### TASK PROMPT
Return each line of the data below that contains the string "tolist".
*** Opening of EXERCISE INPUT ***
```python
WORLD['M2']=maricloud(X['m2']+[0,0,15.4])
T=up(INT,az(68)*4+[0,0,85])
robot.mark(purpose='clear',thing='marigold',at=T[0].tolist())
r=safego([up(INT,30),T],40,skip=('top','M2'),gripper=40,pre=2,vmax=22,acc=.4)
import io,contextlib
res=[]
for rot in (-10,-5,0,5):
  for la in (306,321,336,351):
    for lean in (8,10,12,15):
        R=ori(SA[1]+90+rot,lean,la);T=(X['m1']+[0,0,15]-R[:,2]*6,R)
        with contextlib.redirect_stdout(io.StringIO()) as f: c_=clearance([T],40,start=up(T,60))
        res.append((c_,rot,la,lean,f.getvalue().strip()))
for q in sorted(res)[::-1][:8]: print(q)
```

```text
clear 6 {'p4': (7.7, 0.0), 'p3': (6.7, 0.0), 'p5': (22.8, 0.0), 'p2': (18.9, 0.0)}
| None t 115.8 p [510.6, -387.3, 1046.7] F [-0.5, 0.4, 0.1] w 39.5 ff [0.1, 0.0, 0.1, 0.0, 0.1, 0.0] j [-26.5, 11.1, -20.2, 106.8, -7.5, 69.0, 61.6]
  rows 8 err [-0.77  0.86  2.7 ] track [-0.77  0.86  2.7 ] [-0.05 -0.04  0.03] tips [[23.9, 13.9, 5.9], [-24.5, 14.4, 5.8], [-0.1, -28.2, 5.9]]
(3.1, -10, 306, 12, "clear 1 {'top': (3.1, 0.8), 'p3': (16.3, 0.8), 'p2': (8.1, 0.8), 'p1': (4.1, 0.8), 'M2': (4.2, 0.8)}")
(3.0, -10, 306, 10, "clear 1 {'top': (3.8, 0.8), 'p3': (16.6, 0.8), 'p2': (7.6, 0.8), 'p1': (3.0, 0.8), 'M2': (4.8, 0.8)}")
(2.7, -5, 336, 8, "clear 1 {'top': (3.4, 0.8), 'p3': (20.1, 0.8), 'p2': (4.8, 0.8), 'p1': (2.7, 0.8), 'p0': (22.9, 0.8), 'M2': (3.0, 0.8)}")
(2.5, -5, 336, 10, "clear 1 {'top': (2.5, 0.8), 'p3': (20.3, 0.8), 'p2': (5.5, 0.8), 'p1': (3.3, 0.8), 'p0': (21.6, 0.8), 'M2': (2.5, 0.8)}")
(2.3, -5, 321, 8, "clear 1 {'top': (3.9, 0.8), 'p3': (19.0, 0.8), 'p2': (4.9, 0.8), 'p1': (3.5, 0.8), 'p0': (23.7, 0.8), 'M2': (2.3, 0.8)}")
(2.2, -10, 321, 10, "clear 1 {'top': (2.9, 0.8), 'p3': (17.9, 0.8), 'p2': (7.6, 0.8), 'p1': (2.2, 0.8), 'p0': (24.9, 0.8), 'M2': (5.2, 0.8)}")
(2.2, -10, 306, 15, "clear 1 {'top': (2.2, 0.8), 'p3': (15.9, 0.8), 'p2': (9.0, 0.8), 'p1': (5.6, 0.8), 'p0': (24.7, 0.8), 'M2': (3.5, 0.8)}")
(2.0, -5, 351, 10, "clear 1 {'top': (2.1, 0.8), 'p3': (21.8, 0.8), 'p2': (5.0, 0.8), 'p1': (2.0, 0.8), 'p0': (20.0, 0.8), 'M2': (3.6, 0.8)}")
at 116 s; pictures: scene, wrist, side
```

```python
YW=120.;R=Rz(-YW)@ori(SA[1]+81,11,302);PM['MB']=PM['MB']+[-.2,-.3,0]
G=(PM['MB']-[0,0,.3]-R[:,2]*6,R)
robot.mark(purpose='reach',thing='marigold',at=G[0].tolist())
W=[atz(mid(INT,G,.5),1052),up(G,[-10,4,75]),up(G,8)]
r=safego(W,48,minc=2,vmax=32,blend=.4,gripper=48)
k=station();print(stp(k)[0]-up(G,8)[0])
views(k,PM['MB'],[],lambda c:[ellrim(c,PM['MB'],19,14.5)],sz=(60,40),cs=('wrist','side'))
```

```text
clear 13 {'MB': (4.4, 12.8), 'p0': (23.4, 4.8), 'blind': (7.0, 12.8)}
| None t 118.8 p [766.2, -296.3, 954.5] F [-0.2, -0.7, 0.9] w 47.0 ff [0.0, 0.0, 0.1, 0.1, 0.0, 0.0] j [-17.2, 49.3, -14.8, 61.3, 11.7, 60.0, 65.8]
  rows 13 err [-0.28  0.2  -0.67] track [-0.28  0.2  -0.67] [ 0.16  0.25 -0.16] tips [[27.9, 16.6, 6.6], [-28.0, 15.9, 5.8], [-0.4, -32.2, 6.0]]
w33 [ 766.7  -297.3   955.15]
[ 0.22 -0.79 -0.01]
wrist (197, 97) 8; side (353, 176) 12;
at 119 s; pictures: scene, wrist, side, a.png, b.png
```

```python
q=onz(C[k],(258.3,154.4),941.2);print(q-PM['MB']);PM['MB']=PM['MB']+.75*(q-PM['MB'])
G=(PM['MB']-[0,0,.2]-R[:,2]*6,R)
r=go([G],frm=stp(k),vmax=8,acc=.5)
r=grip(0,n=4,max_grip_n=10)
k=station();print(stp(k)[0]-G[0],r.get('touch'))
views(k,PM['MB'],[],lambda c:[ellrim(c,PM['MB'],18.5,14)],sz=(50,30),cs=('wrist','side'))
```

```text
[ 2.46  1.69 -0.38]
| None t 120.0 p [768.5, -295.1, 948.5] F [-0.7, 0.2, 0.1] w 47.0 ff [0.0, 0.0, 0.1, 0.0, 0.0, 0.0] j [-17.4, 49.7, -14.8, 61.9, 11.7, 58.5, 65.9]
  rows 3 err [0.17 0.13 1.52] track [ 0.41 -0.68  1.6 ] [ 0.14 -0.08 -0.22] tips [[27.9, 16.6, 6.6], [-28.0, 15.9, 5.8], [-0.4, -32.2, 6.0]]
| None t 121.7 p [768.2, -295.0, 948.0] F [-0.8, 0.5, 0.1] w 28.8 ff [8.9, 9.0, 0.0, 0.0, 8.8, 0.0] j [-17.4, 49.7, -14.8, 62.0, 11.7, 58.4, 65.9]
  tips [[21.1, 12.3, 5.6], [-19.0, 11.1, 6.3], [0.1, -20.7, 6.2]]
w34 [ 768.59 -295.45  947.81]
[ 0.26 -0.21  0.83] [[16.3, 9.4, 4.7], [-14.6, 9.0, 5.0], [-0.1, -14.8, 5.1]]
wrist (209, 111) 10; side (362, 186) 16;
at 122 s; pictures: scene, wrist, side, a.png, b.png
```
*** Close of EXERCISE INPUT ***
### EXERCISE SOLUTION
robot.mark(purpose='clear',thing='marigold',at=T[0].tolist())
robot.mark(purpose='reach',thing='marigold',at=G[0].tolist())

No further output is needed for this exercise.